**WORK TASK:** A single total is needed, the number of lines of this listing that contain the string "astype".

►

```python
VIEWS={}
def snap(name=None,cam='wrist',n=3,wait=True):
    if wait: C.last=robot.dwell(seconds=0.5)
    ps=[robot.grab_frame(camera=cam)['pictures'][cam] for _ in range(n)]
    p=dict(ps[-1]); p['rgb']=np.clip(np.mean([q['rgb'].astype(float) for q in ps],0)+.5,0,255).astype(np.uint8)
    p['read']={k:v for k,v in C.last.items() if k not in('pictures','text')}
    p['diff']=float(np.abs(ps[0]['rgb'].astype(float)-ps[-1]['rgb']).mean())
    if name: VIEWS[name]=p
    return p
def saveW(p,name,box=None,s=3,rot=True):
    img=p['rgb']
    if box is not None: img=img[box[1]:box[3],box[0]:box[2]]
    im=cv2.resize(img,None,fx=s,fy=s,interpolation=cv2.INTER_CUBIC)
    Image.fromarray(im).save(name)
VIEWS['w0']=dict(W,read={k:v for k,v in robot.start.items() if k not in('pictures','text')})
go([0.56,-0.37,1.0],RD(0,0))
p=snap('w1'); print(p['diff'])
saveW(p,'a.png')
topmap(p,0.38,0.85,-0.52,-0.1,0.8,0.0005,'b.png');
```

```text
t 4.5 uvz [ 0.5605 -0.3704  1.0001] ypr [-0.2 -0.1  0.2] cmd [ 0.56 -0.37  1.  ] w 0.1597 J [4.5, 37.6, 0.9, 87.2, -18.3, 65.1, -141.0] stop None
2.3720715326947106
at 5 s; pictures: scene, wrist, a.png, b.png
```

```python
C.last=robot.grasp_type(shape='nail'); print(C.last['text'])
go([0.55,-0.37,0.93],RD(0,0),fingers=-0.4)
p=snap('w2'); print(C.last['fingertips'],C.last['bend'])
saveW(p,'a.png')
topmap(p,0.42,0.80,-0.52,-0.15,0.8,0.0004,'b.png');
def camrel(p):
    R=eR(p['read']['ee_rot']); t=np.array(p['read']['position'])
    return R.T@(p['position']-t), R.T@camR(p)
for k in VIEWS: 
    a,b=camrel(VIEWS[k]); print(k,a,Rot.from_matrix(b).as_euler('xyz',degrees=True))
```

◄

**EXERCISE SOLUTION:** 2